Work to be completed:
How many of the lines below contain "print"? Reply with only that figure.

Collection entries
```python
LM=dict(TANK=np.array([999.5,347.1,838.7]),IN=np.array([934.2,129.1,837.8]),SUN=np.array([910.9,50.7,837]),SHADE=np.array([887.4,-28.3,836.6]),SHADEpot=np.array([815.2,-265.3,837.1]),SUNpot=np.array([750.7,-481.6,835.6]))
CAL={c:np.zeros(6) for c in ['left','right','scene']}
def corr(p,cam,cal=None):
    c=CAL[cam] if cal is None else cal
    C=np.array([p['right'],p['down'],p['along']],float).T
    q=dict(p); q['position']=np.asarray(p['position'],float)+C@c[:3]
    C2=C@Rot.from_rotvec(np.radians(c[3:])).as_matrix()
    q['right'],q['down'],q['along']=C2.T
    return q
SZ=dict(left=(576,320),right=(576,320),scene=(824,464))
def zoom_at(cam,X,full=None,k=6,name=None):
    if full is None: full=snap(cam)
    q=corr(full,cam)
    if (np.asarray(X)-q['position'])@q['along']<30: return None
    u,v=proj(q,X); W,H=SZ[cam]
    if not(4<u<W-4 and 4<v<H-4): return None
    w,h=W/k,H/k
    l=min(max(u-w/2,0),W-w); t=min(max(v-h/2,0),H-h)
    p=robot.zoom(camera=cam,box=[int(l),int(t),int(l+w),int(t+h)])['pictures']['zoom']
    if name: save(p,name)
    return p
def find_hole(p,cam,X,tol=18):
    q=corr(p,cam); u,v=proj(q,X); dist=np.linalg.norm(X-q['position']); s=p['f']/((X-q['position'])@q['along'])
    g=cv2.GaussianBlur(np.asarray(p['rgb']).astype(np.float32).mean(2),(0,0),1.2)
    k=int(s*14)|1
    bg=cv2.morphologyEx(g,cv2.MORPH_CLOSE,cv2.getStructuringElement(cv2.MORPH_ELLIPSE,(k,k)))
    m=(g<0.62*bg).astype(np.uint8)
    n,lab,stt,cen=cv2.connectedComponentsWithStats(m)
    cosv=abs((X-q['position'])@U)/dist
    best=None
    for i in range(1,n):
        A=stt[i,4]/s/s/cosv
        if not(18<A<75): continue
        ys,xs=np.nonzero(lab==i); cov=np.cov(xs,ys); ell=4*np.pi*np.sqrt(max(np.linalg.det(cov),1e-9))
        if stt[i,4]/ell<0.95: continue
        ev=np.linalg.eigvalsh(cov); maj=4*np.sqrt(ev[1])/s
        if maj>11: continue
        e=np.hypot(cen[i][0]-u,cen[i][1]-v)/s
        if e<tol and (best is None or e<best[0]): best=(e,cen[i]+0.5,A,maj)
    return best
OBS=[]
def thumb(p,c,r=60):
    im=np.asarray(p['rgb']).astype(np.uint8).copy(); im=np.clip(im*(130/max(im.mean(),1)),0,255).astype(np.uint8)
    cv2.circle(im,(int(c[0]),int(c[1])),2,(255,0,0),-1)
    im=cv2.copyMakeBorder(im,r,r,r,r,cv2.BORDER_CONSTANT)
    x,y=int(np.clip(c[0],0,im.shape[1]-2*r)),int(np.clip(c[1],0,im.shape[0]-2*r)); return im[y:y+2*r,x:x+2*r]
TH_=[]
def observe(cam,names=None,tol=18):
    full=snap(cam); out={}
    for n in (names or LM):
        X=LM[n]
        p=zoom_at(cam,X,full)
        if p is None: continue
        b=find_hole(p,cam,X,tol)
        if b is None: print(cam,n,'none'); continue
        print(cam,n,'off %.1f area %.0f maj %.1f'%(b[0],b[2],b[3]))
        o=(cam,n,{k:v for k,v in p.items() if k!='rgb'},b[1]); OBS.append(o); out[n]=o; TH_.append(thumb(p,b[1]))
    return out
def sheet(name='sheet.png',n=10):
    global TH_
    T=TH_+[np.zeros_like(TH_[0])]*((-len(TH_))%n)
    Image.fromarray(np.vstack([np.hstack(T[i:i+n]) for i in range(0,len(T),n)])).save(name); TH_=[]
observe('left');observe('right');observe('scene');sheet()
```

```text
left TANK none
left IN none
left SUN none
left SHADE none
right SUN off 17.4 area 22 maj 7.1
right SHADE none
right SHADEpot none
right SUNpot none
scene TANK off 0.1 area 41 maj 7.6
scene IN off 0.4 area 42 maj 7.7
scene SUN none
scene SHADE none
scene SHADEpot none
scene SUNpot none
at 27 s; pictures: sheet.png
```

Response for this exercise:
2